Le problème, c’est que ce basketball-là n’existe plus. La révolution tactique des quinze dernières années a fait voler en éclats les frontières entre les postes, et le jeu moderne est devenu, comme disent les Américains, positionless, sans poste. Regarde les parquets NBA d’aujourd’hui : des intérieurs de 2 mètres 11 qui dirigent le jeu et distribuent des passes de meneur, des pivots qui dégainent à trois points en sortie d’écran, des arrières de 100 kilos qui postent dans la raquette, des ailiers qui défendent sur les cinq postes dans le même match. Victor Wembanyama shoote de 9 mètres et contre-attaque balle en main, Nikola Jokic est le meilleur passeur de sa franchise depuis le poste de pivot, et les meneurs modernes prennent des rebonds en pagaille. Les exigences physiques ne se répartissent plus par poste : tout le monde court, tout le monde change de direction, tout le monde shoote, tout le monde défend en mouvement.

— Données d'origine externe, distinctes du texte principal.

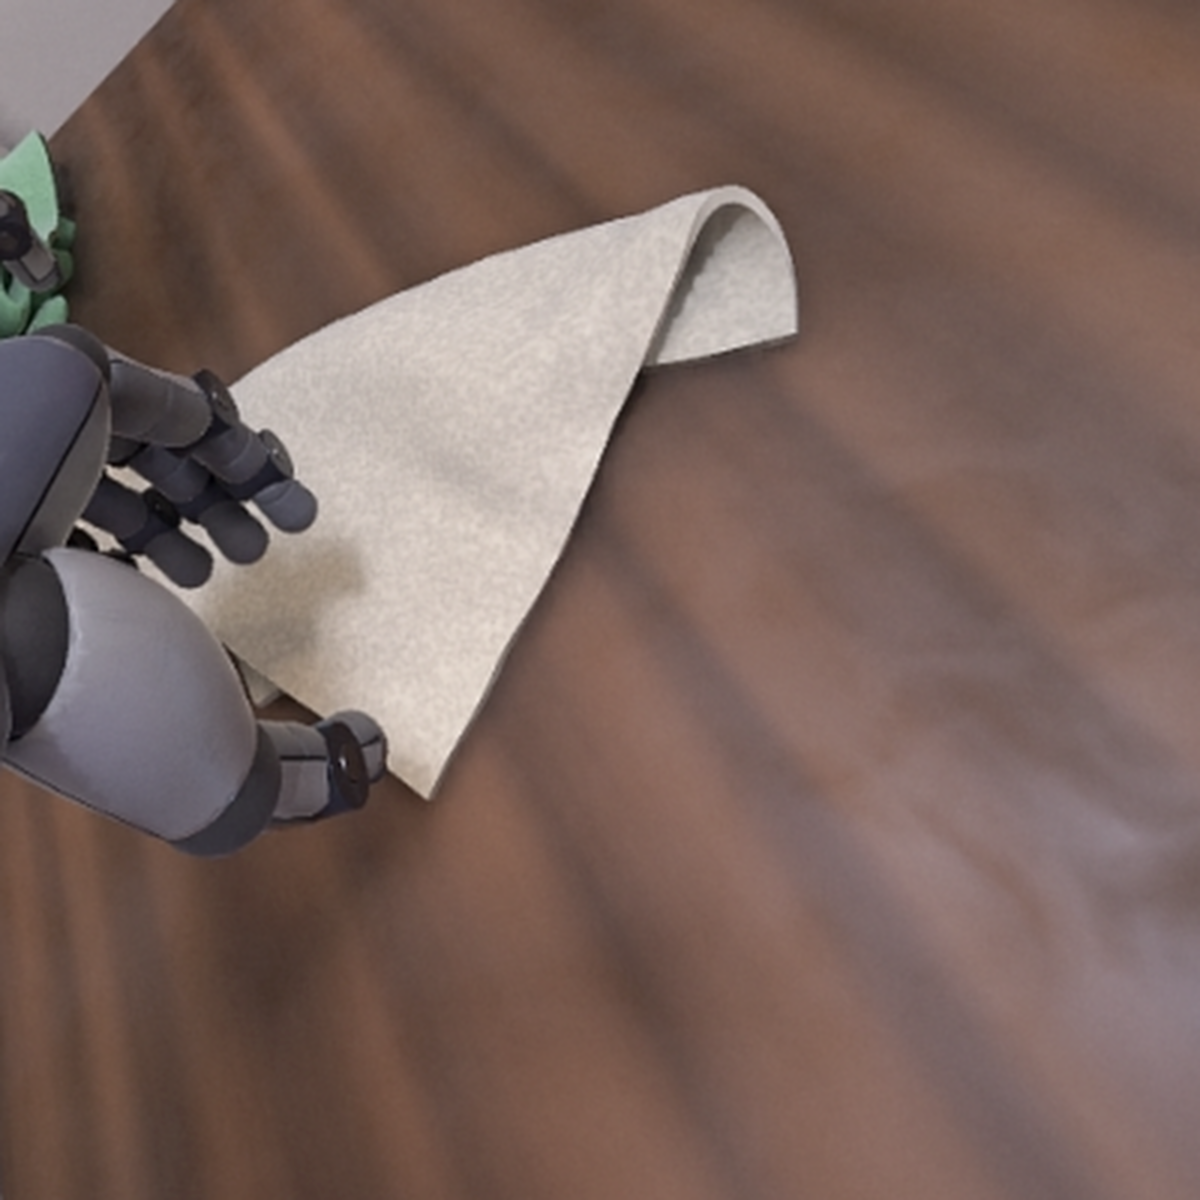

Il suffit d’ailleurs d’observer comment les marques structurent aujourd’hui leurs catalogues pour mesurer le changement. Chez Nike comme chez adidas, PUMA, Under Armour ou les marques challengers, les gammes se définissent désormais par des philosophies de jeu : les lignes rapides et minimalistes pour les profils explosifs, les lignes équilibrées pour les polyvalents, les lignes protectrices pour ceux qui privilégient l’amorti, et même des gammes dédiées à la surface de jeu avec l’essor des chaussures outdoor. Le vocabulaire marketing lui-même a changé, on ne parle plus de guards et de big men mais de vitesse, de contrôle, de protection et de polyvalence. Les fiches produits décrivent des sensations et des usages, plus des positions sur le terrain.

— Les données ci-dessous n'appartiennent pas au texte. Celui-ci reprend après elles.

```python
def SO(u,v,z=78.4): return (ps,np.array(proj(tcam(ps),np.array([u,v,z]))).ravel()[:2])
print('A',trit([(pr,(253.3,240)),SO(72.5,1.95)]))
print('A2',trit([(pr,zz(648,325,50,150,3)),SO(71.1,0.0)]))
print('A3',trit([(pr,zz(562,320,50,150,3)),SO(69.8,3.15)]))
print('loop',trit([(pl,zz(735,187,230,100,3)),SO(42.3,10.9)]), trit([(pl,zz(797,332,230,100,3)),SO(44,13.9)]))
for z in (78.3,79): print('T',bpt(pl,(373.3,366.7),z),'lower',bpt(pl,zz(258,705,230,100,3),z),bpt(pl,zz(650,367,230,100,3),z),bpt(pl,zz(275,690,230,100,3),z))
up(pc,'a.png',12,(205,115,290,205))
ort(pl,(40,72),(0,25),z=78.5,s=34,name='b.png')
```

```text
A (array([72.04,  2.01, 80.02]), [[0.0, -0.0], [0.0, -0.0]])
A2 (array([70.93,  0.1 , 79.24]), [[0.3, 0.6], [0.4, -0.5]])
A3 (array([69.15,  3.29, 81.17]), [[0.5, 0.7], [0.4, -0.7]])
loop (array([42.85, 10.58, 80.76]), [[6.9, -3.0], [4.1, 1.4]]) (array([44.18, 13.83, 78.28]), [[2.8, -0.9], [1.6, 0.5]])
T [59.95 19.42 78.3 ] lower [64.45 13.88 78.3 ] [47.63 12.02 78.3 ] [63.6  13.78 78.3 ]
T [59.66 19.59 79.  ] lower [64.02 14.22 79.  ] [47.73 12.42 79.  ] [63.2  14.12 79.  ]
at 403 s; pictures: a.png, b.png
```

Cette révolution du jeu a une conséquence directe sur les chaussures. Les marques elles-mêmes ont abandonné la segmentation par poste : plus aucune gamme moderne n’est commercialisée comme une chaussure de pivot ou une chaussure de meneur. Les modèles actuels sont conçus autour de profils de jeu et de sensations : des paires rapides et proches du sol pour les joueurs explosifs, des paires équilibrées et polyvalentes, des paires maximalistes en amorti pour les gros gabarits et les joueurs à la recherche de protection. Et l’observation des parquets professionnels achève de démontrer l’obsolescence de l’ancien modèle : la chaussure la plus portée de la NBA ces dernières saisons est une tige basse héritée d’un arrière, adoptée aussi bien par des meneurs de poche que par des intérieurs de 110 kilos. Des pivots jouent en chaussures basses ultra-légères, des petits meneurs choisissent des paires réputées d’intérieurs pour leur amorti, et personne n’y trouve rien à redire, parce que chacun a compris que le bon critère n’est pas le poste inscrit sur la feuille de match.

Faut-il pour autant jeter toute la sagesse ancienne ? Pas complètement. L’ancienne grille par poste reposait sur des intuitions qui restent valables, mais qu’il faut reformuler : ce n’était pas le poste qui comptait, c’était ce qu’il impliquait en moyenne en termes de gabarit et de style de jeu. Un pivot old school avait besoin d’amorti parce qu’il était lourd, pas parce qu’il était pivot. Un meneur avait besoin de légèreté parce qu’il était vif, pas parce qu’il était meneur. Le basketball moderne a simplement dissocié ces caractéristiques des postes : il existe aujourd’hui des meneurs lourds et des pivots véloces. La bonne question n’est donc plus, à quel poste je joue, mais, qui suis-je comme joueur : quel est mon gabarit, quel est mon style, quel est mon passif physique. C’est exactement ce qu’on va détailler maintenant.
Comment faut-il choisir une chaussure de basket adaptée à son profil ?
Choisir une chaussure de basket adaptée à son profil, c’est croiser quatre dimensions : ta morphologie, ton gabarit, ton style de jeu et ton historique physique. Aucune ne suffit à elle seule, et c’est leur combinaison qui dessine le portrait-robot de ta paire idéale. Passons-les en revue une par une.
Prendre en compte sa morphologie pour choisir sa chaussure de basket
Tout commence par ton pied, et c’est le critère le plus négligé alors qu’il devrait être le premier. Deux joueurs au gabarit et au style identiques peuvent avoir besoin de paires radicalement différentes simplement parce que leurs pieds ne se ressemblent pas. Premier paramètre : la largeur. Les pieds larges sont le cauchemar des silhouettes modernes, souvent effilées, et un avant-pied comprimé, c’est la garantie d’ampoules, d’ongles noirs et de douleurs qui gâchent les sessions. Si tu as le pied large, oriente-toi vers les modèles réputés généreux en volume, n’hésite pas à prendre une demi-pointure au-dessus, et fuis les paires au chaussant étroit quels que soient leurs autres mérites. À l’inverse, un pied fin flottera dans une chaussure volumineuse, et un pied qui bouge dans sa chaussure, c’est de la perte d’énergie à chaque appui et un risque accru de torsion.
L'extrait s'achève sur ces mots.